香港の応用科技研究院(ASTRI)とナノ・先端材料研究院(NAMI)の合併が2026年4月に完了し、両機関が融合したAIおよび先端材料ソリューションが「LEAP East」で披露された。
香港の応用科技研究院(ASTRI)は、ナノ・先端材料研究院(NAMI)との合併による具体的な成果を上げ始めている。情報通信技術の専門知識と材料科学が組み合わさることで、ロボット工学やセンシング分野でのシステム向上につながっている。
ASTRIの最高技術責任者であるYing Huang博士は、今回の統合が学際的な研究を強化したと述べた。同氏は、AIが材料開発を加速させる仕組みを強調し、圧電材料とAI支援による光学センシングが連携して圧力や質感をより正確に検出する、ロボット向けセンシング技術を事例として挙げた。
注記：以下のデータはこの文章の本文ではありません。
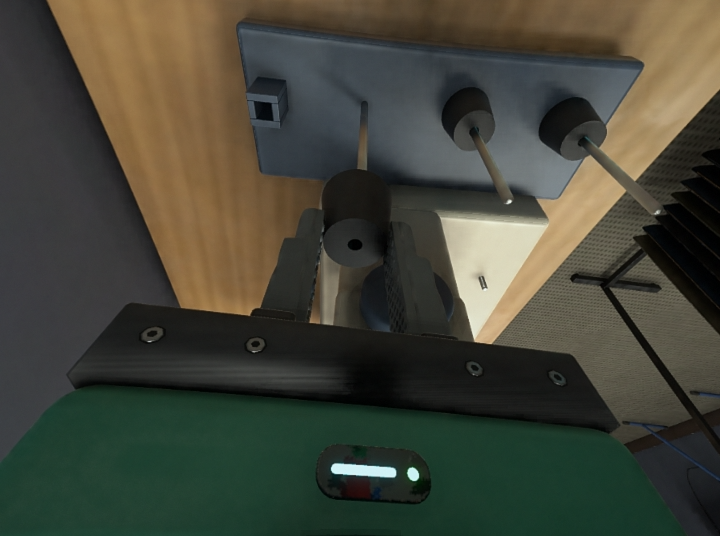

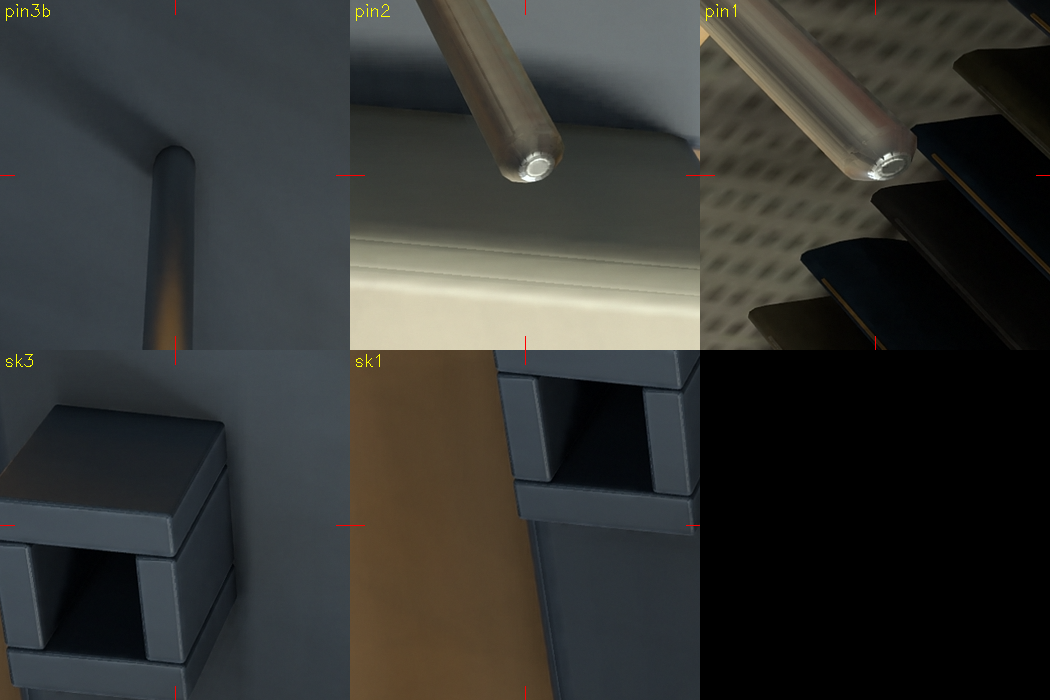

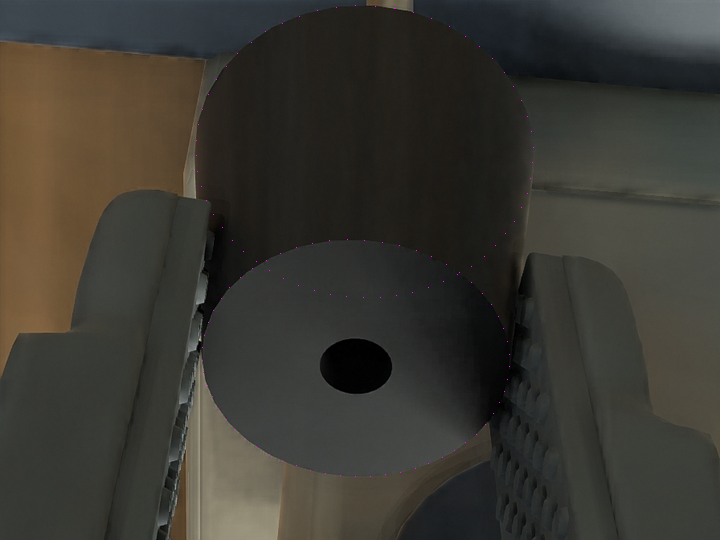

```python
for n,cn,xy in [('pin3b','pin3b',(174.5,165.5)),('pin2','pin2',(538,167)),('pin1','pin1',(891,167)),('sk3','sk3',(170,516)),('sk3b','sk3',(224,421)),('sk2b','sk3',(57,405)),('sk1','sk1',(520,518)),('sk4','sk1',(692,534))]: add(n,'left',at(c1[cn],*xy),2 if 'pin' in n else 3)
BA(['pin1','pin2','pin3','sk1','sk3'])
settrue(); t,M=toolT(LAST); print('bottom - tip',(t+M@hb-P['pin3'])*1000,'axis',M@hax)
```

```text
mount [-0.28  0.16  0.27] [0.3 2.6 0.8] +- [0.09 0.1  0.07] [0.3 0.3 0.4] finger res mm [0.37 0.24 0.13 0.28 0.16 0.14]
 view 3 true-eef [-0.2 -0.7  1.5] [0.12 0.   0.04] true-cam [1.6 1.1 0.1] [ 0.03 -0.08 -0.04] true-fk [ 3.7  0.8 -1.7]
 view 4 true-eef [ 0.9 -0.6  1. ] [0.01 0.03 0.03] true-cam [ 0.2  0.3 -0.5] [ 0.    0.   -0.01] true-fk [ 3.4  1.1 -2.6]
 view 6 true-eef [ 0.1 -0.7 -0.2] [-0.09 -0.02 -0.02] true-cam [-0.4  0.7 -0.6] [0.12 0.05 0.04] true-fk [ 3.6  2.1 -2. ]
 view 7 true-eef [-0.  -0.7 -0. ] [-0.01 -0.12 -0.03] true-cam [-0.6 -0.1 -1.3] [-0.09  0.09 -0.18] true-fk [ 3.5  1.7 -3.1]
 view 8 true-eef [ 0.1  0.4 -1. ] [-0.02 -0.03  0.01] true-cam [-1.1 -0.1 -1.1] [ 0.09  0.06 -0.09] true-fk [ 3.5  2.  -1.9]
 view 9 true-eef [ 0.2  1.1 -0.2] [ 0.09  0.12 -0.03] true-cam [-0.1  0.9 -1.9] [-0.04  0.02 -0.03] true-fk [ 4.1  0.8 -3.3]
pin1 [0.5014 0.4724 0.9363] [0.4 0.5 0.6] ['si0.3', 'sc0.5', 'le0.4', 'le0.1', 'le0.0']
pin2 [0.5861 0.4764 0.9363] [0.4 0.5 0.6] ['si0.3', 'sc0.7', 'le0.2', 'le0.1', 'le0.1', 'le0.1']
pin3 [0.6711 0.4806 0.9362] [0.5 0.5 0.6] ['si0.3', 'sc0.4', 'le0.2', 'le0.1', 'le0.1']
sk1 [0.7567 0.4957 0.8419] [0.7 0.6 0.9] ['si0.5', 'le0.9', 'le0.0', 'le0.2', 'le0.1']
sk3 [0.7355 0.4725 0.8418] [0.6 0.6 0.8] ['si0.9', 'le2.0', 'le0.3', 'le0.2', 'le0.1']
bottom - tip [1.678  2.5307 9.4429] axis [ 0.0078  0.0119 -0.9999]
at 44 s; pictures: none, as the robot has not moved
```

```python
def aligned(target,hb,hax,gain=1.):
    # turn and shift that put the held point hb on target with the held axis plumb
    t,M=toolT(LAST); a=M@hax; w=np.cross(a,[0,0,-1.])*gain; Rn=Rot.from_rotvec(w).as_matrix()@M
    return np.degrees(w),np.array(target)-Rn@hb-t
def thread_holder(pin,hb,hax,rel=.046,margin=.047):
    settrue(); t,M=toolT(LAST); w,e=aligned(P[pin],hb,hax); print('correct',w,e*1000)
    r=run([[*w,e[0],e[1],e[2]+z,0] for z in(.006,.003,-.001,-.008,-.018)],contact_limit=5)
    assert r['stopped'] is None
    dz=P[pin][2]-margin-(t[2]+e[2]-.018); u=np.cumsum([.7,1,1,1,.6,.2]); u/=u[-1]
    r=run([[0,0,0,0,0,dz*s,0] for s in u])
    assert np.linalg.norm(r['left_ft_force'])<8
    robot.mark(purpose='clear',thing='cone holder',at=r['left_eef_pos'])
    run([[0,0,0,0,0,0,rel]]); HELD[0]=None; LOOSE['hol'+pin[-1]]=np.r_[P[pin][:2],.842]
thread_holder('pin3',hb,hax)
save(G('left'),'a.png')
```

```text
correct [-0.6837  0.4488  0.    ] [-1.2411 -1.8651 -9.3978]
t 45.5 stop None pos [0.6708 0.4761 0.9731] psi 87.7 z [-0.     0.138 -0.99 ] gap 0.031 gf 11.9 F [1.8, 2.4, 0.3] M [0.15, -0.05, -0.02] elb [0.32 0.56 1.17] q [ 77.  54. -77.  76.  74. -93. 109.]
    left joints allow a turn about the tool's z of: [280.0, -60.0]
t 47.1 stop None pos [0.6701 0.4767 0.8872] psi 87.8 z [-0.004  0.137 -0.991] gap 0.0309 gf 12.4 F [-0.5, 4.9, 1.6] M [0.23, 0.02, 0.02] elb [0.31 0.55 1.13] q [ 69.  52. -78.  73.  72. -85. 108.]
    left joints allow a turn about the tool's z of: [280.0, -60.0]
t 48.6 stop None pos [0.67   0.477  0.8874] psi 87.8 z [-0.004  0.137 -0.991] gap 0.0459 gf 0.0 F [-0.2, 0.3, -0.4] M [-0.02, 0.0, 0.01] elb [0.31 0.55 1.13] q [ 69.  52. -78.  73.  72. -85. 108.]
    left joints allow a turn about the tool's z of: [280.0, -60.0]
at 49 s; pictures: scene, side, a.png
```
政府のIoTプロジェクトで試験運用されたAI強化型ファイアウォールは、通信事業者が中小企業向けに提供する商用ルーターへと拡張された。LEAP Eastにおいて、ASTRIはサウジアラビアをはじめとする中東市場のパートナー企業と、プライバシー保護に配慮した検知システムの応用についても協議した。
ASTRIの最高経営責任者であるTed Suen博士は、イベントの中で「物理AI(Physical AI)」へのシフトについて語った。現在、同研究所には約600人の研究スタッフが在籍しており、その8割以上が博士号または修士号を保持している。また、グレーターベイエリアや東南アジア全域で共同研究を継続している。